The very thought that Ororo had killed in his name was repugnant, though it stirred that primitive mating call that howled within his chest. Did she feel it, too? The call that echoed primal longing, the success at finding that perfect mate?

One look into those fiery blue eyes spoke volumes of her needs. She wanted him. After everything, she still wanted him.

Something deep inside Logan snapped.

“I can’t promise I won’t piss you off.”

“I can make no such promise either.”

“Good,” Logan growled. “Come over here. Now.”

Ororo was in his arms before he even noticed she had left her place at the terrace doors. Her lips were on his, hot and ferocious. Logan’s arms encircled her easily, dropping them both onto the bed so hard that they bounced.

His clothing ripped under her eager hands. He tore her gown down the middle, latching his mouth onto any bit of exposed flesh he could find. One hand found the three, thin scars on her ribcage left by his nightmares months ago.

The touch sent Ororo into a low, sultry moan that resonated through the room, through his soul. He answered her call with a lusty growl. How they managed to remove all of their clothing would ever be a mystery.

Neither of them commented as naked flesh met flesh. He touched every inch of her skin that he could find. She answered him in kind, those burning hands scorching his body as she ran them over his flesh.

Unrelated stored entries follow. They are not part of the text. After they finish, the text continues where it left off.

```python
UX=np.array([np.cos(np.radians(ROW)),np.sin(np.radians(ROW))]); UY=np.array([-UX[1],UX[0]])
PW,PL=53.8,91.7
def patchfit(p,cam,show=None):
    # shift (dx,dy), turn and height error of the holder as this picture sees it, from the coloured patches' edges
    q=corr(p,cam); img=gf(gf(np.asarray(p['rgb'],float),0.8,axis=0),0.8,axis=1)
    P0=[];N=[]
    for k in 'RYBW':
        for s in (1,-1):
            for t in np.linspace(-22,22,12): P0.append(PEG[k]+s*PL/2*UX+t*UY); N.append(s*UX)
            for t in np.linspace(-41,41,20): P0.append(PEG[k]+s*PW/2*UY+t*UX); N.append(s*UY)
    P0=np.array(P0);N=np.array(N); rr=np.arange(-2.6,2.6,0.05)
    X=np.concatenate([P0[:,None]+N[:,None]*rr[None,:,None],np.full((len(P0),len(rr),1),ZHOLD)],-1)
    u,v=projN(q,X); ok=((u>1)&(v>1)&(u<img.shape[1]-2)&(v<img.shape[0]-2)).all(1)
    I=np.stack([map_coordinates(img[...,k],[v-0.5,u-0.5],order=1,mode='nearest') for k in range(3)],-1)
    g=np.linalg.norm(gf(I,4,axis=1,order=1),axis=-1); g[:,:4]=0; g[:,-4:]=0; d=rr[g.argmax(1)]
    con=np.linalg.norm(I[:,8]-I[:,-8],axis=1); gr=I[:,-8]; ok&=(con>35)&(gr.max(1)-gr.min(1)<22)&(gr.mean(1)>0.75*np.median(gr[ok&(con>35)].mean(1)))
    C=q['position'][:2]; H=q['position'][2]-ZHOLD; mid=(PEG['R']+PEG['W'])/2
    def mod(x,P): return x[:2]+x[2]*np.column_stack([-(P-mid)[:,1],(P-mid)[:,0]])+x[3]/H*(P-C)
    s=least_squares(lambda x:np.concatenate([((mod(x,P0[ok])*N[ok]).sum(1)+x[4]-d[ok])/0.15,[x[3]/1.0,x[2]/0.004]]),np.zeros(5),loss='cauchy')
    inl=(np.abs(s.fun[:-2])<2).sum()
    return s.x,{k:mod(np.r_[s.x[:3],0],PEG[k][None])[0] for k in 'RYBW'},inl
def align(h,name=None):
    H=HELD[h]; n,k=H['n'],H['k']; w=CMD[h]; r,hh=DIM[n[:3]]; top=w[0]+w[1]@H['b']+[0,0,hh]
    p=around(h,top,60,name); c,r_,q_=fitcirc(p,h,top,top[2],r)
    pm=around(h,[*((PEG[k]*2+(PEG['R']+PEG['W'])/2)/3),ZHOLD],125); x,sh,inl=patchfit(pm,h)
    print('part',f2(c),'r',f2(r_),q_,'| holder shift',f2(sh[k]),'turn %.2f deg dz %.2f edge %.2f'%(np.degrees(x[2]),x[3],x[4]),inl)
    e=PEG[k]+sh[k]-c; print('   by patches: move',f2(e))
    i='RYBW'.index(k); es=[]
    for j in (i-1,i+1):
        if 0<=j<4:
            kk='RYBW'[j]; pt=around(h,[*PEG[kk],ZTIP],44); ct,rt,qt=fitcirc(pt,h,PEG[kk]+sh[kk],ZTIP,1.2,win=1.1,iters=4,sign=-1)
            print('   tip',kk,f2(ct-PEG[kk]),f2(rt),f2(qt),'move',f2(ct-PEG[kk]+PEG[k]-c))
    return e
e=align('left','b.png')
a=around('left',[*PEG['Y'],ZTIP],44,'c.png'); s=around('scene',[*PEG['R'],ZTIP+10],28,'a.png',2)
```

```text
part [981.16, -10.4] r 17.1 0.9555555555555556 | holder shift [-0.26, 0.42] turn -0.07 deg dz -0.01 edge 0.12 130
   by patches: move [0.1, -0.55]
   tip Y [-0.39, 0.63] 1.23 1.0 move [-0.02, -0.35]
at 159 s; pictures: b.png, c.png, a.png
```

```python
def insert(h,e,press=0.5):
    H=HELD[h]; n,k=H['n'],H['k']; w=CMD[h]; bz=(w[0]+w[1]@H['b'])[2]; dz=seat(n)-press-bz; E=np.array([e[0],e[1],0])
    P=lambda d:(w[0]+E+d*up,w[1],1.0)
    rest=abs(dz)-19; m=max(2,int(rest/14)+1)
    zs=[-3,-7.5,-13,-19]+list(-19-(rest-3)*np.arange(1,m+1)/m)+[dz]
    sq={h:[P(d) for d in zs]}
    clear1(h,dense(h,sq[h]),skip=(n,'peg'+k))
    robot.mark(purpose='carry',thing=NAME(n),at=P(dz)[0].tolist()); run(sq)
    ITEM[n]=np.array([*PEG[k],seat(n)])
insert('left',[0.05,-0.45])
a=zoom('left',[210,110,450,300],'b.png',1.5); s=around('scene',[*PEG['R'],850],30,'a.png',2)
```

Logan thrust inside her without pause. She threw her head back, a scream lost in suddenly howling winds. He reveled in it. He wanted her to let loose, to destroy everything around them in her ecstasy.

Ororo rocked her hips against his, growling to mirror him as they both found the position sorely lacking. He pulled away from her, watching her lithe, beautiful body as she scrambled to her knees.

His hands molded to her hips, his cock finding it’s way back inside her with one rough thrust. She propped herself up on her hands, her hips moving like pistons against his.

It was frantic, carnal on a level he had never experienced. All thought, all words were lost in a frenzy of heated flesh and moaning demands. Logan and Ororo mated as animals, their primal nature finally overcoming every prohibition imprinted by society.

When at last it was over, in a flurry of sleet, hail, snow, and screaming growls, they collapsed into one another’s arms. Warm, sated, home, Logan turned to his mate.

“I’m never letting you go.”

“I will never allow it.”

With that, they fell on one another again, shaking the very walls of the mansion around them in a fury of passion unmatched by anything else to ever grace the earth. He took her and took her and took her until there was nothing left, save the sanctity of this embrace.

It was done. They were apart no longer, now a mated pair for life. They might regret it in the years to come, but for the moment, they fell into the thick, dreamless sleep provided by boundless love.